It's kind of NM's fault, but it's really more the fault of the system not having a place to store this information out-of-band. The problem is that /etc/resolv.conf is a composite of information from various sources, DHCP, VPN, PPP, static, etc. And s-c-n doesn't have anywhere else to store that information, so it stuffs it into /etc/resolv.conf directly. When something comes along (NM) that needs to find that information, it has no idea whether that information is transient or was put there by you manually. The way this actually is handled (and has been for a long time) is to put the searches you want into the DOMAIN field of the ifcfg file for that connection, like this: DOMAIN="search1.foo.com search2.foo.com" and they'll show up in the 'searches' field in resolv.conf perfectly every time NM brings the connection up. We've got some explanatory text that gets put into /etc/resolv.conf when no nameservers are defined to explain a related problem, but perhaps we could put something into resolv.conf unconditionally about this sort of thing?

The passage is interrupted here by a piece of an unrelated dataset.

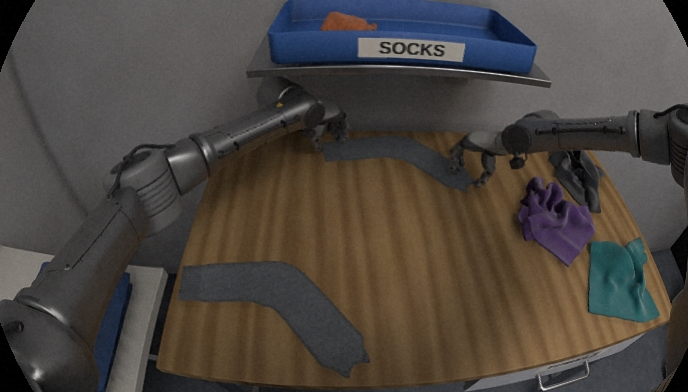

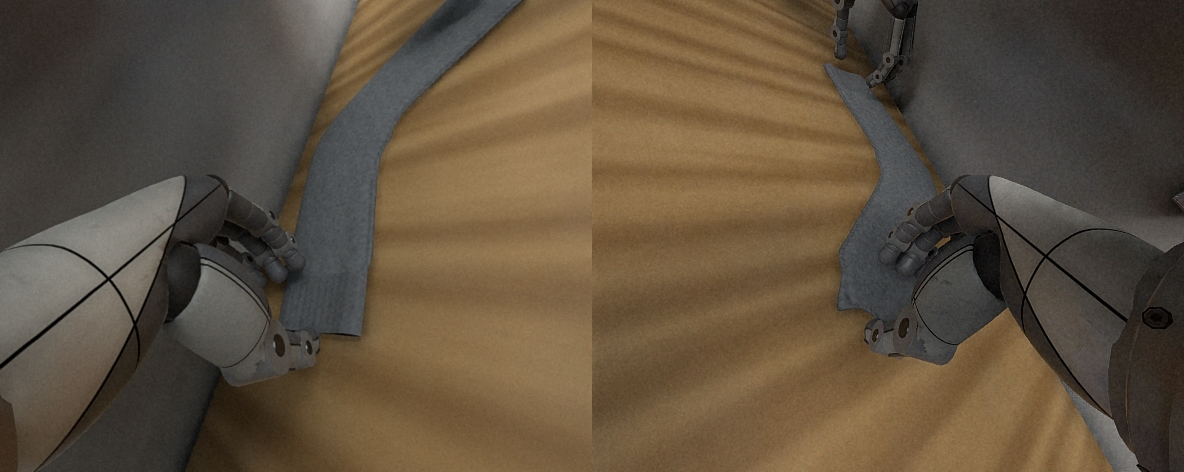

Yeah, documentation helps, especially when the documentation is near the location that needs the changes. I was just giving feedback to what I would think a customer would do as well, as it was what I would expect. If I use system-config-network and hit save, I would expect it to just work. Maybe if there was a way to detect that NM is running, and warn that NM may overwrite the saved settings on next reboot, that would have helped. A "See /etc/sysconfig/network-scripts/ifcfg-eth0" or something. And then in that file it would be nice to see what options are available, with a description of what they do. Sure having some comments in /etc/resolve.conf would have helped too. Thanks
I tried adding the DOMAIN=... setting on Fedora 14 but I got no DNS servers or search domains filled in, only the comments: # No nameservers found; try putting DNS servers into your # ifcfg files in /etc/sysconfig/network-scripts like so: # # DNS1=xxx.xxx.xxx.xxx # DNS2=xxx.xxx.xxx.xxx # DOMAIN=lab.foo.com bar.foo.com Is there a way to make this work so that only the search domains are modified?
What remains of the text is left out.